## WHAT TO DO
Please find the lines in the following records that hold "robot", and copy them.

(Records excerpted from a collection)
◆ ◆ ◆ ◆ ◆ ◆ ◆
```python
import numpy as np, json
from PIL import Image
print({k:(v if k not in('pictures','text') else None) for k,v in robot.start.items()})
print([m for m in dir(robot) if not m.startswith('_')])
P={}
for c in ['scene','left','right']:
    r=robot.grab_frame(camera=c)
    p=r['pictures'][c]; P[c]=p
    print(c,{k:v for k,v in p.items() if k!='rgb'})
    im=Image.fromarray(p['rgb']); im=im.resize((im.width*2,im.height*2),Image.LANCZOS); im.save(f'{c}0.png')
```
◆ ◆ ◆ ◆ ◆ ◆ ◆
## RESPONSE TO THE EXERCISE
print({k:(v if k not in('pictures','text') else None) for k,v in robot.start.items()})
print([m for m in dir(robot) if not m.startswith('_')])
    r=robot.grab_frame(camera=c)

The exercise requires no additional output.